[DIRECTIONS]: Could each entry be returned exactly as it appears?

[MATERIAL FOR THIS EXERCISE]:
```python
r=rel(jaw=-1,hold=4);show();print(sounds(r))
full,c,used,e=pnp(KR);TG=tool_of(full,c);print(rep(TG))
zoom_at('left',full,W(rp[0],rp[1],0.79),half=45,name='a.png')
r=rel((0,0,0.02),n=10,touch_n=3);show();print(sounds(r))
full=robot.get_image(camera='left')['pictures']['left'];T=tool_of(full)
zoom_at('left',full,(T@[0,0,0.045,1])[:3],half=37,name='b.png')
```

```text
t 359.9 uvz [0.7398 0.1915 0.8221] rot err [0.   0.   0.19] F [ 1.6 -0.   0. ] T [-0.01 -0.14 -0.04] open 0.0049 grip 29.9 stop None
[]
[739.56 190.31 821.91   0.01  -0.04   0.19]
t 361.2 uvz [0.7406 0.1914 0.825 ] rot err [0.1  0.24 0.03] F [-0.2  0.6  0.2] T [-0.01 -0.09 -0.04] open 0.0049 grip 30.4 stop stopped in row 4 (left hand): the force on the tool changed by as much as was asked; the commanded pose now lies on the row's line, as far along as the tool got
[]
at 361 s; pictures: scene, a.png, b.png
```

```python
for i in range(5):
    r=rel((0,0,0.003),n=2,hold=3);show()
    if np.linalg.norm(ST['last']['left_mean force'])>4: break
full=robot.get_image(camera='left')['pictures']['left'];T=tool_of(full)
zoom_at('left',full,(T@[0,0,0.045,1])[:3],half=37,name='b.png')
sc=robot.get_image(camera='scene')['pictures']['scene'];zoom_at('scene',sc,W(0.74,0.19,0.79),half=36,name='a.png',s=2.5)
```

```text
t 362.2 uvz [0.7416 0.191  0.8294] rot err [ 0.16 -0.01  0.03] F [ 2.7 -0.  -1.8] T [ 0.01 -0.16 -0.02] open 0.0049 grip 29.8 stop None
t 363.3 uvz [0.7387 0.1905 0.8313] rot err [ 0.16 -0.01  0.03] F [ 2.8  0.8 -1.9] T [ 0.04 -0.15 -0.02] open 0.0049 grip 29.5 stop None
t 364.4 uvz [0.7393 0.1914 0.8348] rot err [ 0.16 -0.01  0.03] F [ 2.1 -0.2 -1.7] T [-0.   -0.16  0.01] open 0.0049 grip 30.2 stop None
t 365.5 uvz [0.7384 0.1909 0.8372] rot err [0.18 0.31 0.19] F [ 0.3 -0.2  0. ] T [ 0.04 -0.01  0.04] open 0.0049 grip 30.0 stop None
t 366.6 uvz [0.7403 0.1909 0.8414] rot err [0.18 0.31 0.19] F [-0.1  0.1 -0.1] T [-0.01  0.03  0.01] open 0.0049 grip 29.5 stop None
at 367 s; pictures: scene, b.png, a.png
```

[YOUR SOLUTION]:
```python
r=rel(jaw=-1,hold=4);show();print(sounds(r))
full,c,used,e=pnp(KR);TG=tool_of(full,c);print(rep(TG))
zoom_at('left',full,W(rp[0],rp[1],0.79),half=45,name='a.png')
r=rel((0,0,0.02),n=10,touch_n=3);show();print(sounds(r))
full=robot.get_image(camera='left')['pictures']['left'];T=tool_of(full)
zoom_at('left',full,(T@[0,0,0.045,1])[:3],half=37,name='b.png')
```

```text
t 359.9 uvz [0.7398 0.1915 0.8221] rot err [0.   0.   0.19] F [ 1.6 -0.   0. ] T [-0.01 -0.14 -0.04] open 0.0049 grip 29.9 stop None
[]
[739.56 190.31 821.91   0.01  -0.04   0.19]
t 361.2 uvz [0.7406 0.1914 0.825 ] rot err [0.1  0.24 0.03] F [-0.2  0.6  0.2] T [-0.01 -0.09 -0.04] open 0.0049 grip 30.4 stop stopped in row 4 (left hand): the force on the tool changed by as much as was asked; the commanded pose now lies on the row's line, as far along as the tool got
[]
at 361 s; pictures: scene, a.png, b.png
```

```python
for i in range(5):
    r=rel((0,0,0.003),n=2,hold=3);show()
    if np.linalg.norm(ST['last']['left_mean force'])>4: break
full=robot.get_image(camera='left')['pictures']['left'];T=tool_of(full)
zoom_at('left',full,(T@[0,0,0.045,1])[:3],half=37,name='b.png')
sc=robot.get_image(camera='scene')['pictures']['scene'];zoom_at('scene',sc,W(0.74,0.19,0.79),half=36,name='a.png',s=2.5)
```

```text
t 362.2 uvz [0.7416 0.191  0.8294] rot err [ 0.16 -0.01  0.03] F [ 2.7 -0.  -1.8] T [ 0.01 -0.16 -0.02] open 0.0049 grip 29.8 stop None
t 363.3 uvz [0.7387 0.1905 0.8313] rot err [ 0.16 -0.01  0.03] F [ 2.8  0.8 -1.9] T [ 0.04 -0.15 -0.02] open 0.0049 grip 29.5 stop None
t 364.4 uvz [0.7393 0.1914 0.8348] rot err [ 0.16 -0.01  0.03] F [ 2.1 -0.2 -1.7] T [-0.   -0.16  0.01] open 0.0049 grip 30.2 stop None
t 365.5 uvz [0.7384 0.1909 0.8372] rot err [0.18 0.31 0.19] F [ 0.3 -0.2  0. ] T [ 0.04 -0.01  0.04] open 0.0049 grip 30.0 stop None
t 366.6 uvz [0.7403 0.1909 0.8414] rot err [0.18 0.31 0.19] F [-0.1  0.1 -0.1] T [-0.01  0.03  0.01] open 0.0049 grip 29.5 stop None
at 367 s; pictures: scene, b.png, a.png
```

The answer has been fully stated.